按ずるに、裁判所は起訴状記載の犯罪事実について審理し証拠調を行つた後において、検察官の請求により刑事訴訟法第三百十二条に基き訴因及び罰条の予備的追加を許した場合においては、従前の審理により適法に公判廷に現われたすべての証拠によつて予備的追加にかかる訴因に該る犯罪事実を認定し得るのであつて、右追加手続以後において取り調べられた証拠のみが追加訴因たる犯罪事実認定の証拠となり得るものでは決してないのである。

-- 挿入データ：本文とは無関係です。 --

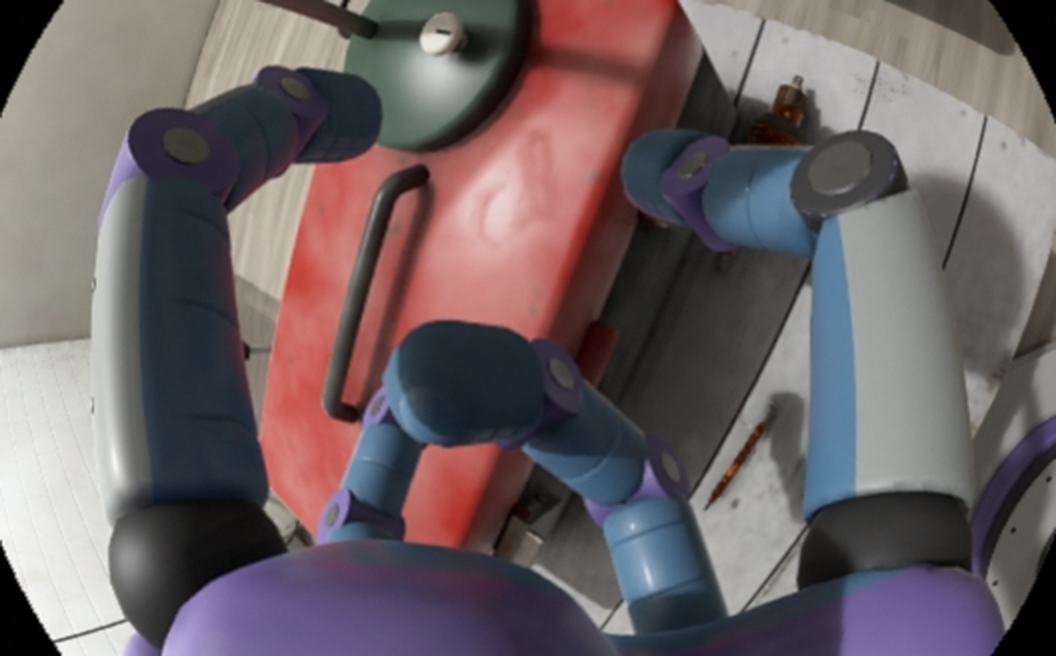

本件記録を精査するに原判決挙示引用の各証拠中被告人の自白以外のものはいずれも原審第六回公判期日における前記訴因及び罰条の予備的追加の請求の行われた以前において起訴状記載の訴因たる窃盜の事実の審理手続において原審公判廷において顕出されたものであり、右予備的追加以後においては特段の証拠調が行われていないことは所論のとおりであるが、前段説示のとおり、右予備的追加以前において適法に取り調べられた証拠はすべて右追加訴因の証拠となし得るのであるから、原判決が予備的追加にかかる訴因たる占有離脱物横領の事実認定の証拠として挙示する被告人の原審公判廷における自白以外の証拠の証拠能力を否定すべき何等の根拠がないと言わねばならない。而して原判決は右証拠により適法に被告人の右自白を補強しているのであるから、原判決には被告人の自白のみによつて有罪の事実認定をなした違法は毫も存しない。

それゆえ原判決には所論のような違法はないから論旨は理由がない。